Дня через два меня пригласил в кабинет наш именитый декан Федор Михайлович Головенченко. На его имя подали докладной конспект, в котором описывалось мое поведение. Среди прочих оборотов были в нем и такие слова: "...и тогда этот студент кинулся собакой в доску".
-- "И тогда этот студент,-- читал мне Федор Михайлович, многозначительно шевеля бровями,-- кинулся собакой в доску".
И Федор Михайлович развел величаво философские брови свои.
-- Что же это такое-то? -- сказал он.-- "Кинулся собакой". Вы что же это -- грызли доску? Тогда почему "кинулся собакой" в доску"? Надо бы -- "на доску". Или студент был "в доску"? Что вы на это скажете?
Я панически молчал. Я не мог подобрать ответ, достойный великого профессора.
-- Впрочем,-- размышлял Федор Михайлович.-- Следов погрыза или другого ущерба на доске не обнаружили. Доска, слава Богу, цела... Но поражает словесная фигура: "...и тогда этот студент кинулся собакой в доску". Что же это такое?
-- Извините, мне кажется, что это -- хорей,-- нашелся наконец я.
-- Хо-рэй? Какой хо-рэй?
-- Четырехстопный.
-- В чем дело? О каком вы хо-рэе?
-- "И тогда этот студент кинулся собакой в доску"... Я полагаю, что это хорей, Федор Михайлович, но с пиррихием.
Федор Михайлович воздел длани к сводам и захохотал.
-- Божественный хо-рэй! -- воскликнул он.-- Божественный хо-рэй! И он еще рассуждает о хо-рэе!
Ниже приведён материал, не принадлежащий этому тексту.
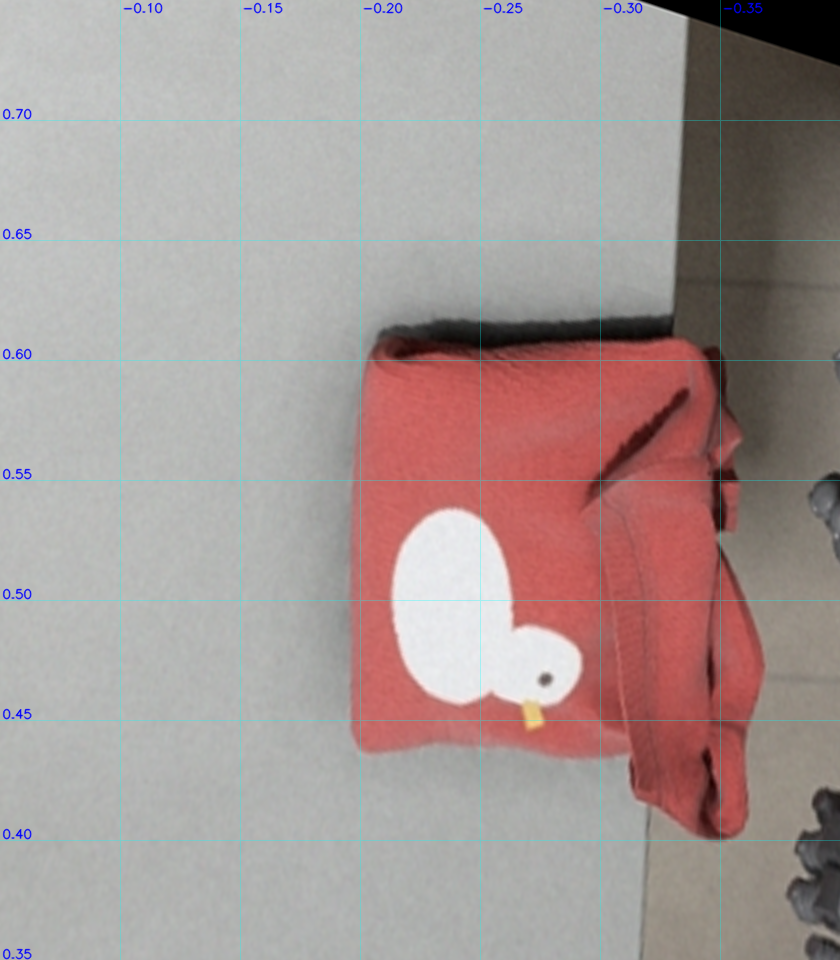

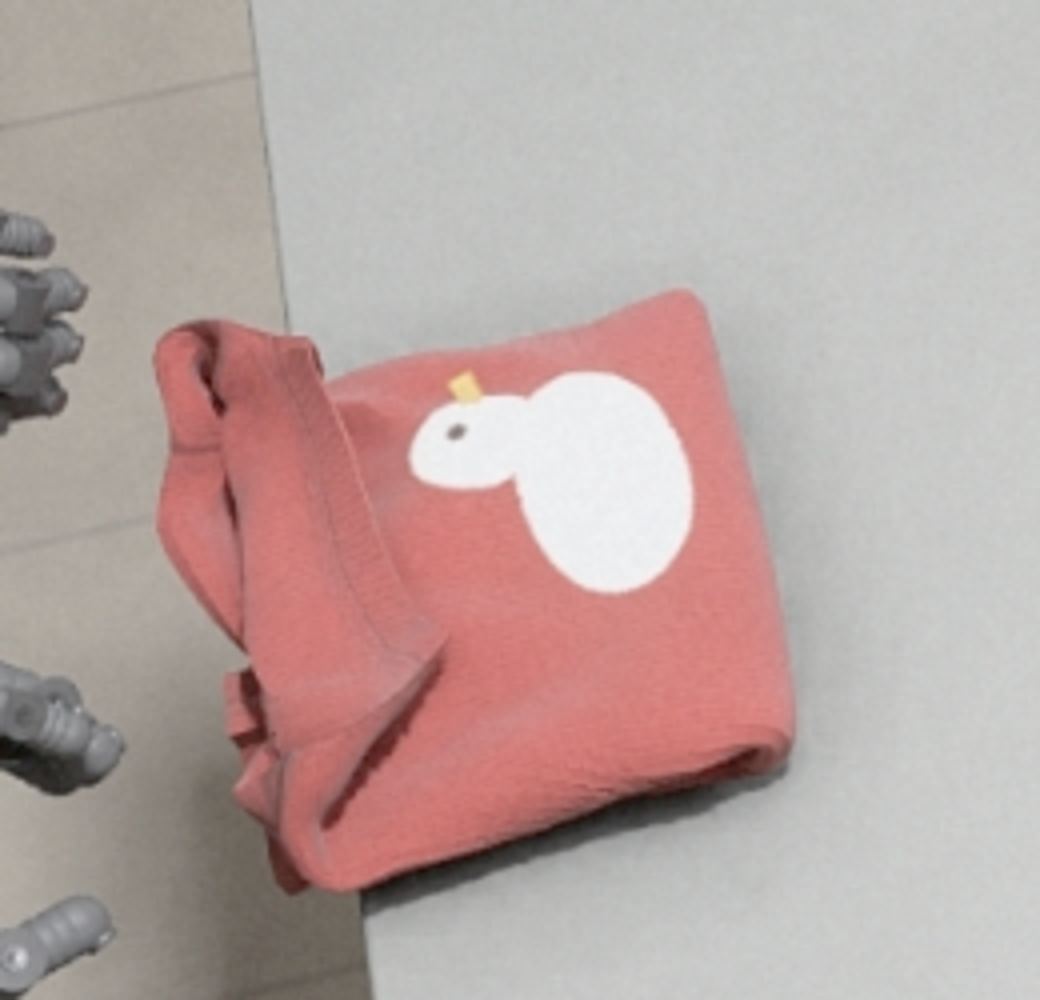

Подите вон, знаток хорэя, я не желаю больше думать о собаке и доске!
Я попятился, наткнулся на какое-то кресло, замялся в дверях, не понимая, прощен ли я.
-- О, закрой свои бледные ноги! -- воскликнул тогда декан, и, бледный, закрыл я дверь деканата.
Оказалось все-таки, что я прощен, но потом не раз вспоминал заключительную фразу профессора. Я не мог понять, почему великий декан, грозно прощая меня, привел классический пример одностишия -- "О, закрой свои бледные ноги". Наверно, мой жалкий вид не мог возбудить в его памяти никаких стихов, кроме этих.